He was miserable; he knew that.
Alive—he had to be alive to hurt in so many places.
He hadn’t opened his eyes. Slowly, he tried to do so. At first, he thought about the Undertakers—the duo of kidnapping killers who had recently terrorized Boston. He was probably buried—deep in the earth, in a hole, in a Dumpster, in newly poured roadwork...
No. When he opened his eyes, there was light.
Too much light, maybe. Looking around, he realized that he wasn’t buried. The harsh light of a naked bulb filled the room where he lay.
He tried to move; he sat up. He saw that he was on a gurney. The walls had once been painted that awful sickly green color that graced most of the country’s hospitals. Paint was peeling; dust and dirt covered the floors; spiderwebs were visible around the hanging lightbulb. There were several other gurneys in the large room—four or five of them. Scattered throughout and by the gurneys were tables, some made out of wood, some that appeared to be newer, made of stainless steel.

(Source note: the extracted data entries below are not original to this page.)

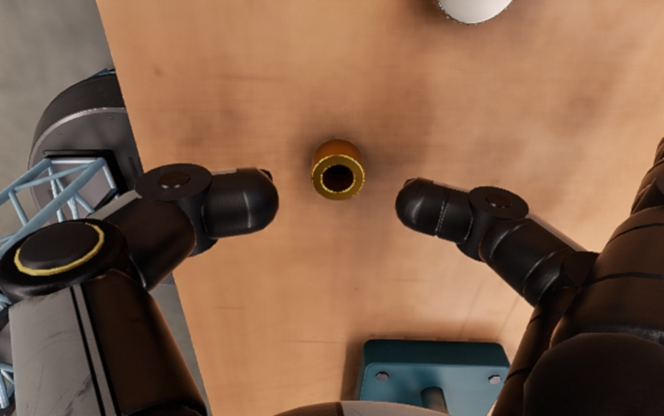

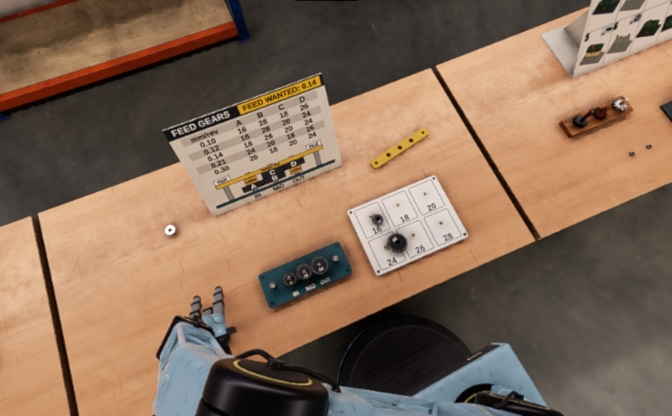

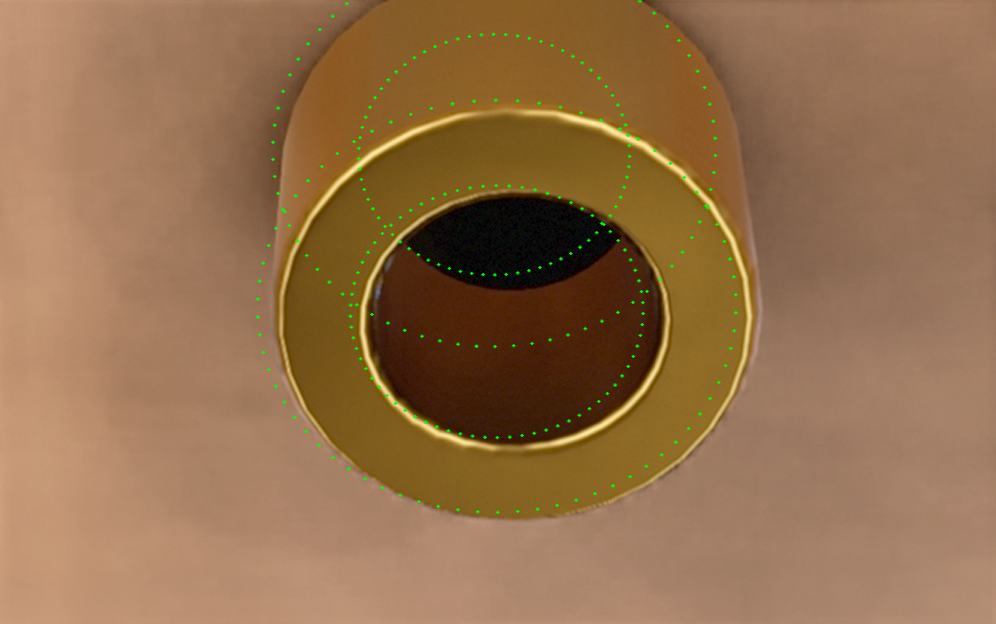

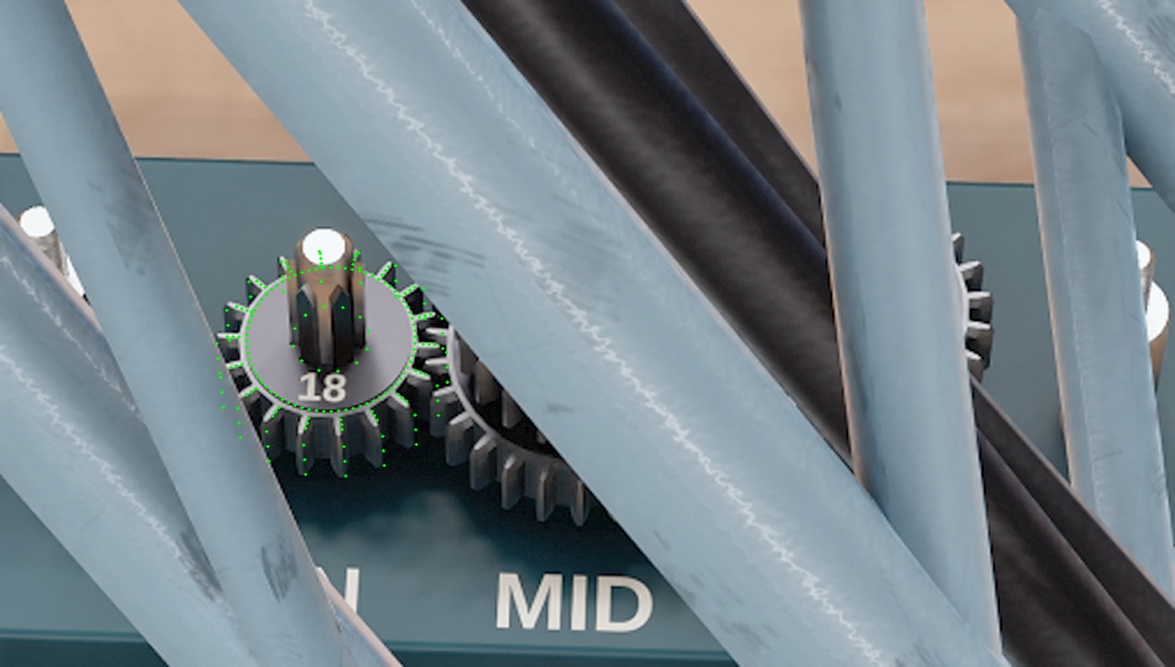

There were tools on those tables. Knives, clamps, more—instruments that resembled those used by doctors years and years ago, some not so different now. He narrowed his eyes to study the one set.
From the 1800s, so it seemed: bullet extractor, amputation knife, saw, cervical dilator, lithotome, scarficator and trephine, among others he couldn’t quite see.
Surgical instruments—the trephine for creating gouges in the skull.
And the strange shadowy color on some of the tables...
Dried blood.
He quickly turned to look at another table. Instruments for lobotomy, he thought—the controversial procedure invented by a Portuguese neurologist in the 1940s, known to create as many side effects as the initial mental problem, almost stripping the soul from a man.
He tried to rise from the gurney.
It was only then that he realized that he was shackled to it. One huge chain on his left ankle. Another on his right arm.
His heart raced; he couldn’t breathe. It seemed that his vision blurred before him and the world started to go black.
What the hell? What in God’s name had happened to him? Kidnapped, taken, was he going to be killed? Worse—tortured and killed.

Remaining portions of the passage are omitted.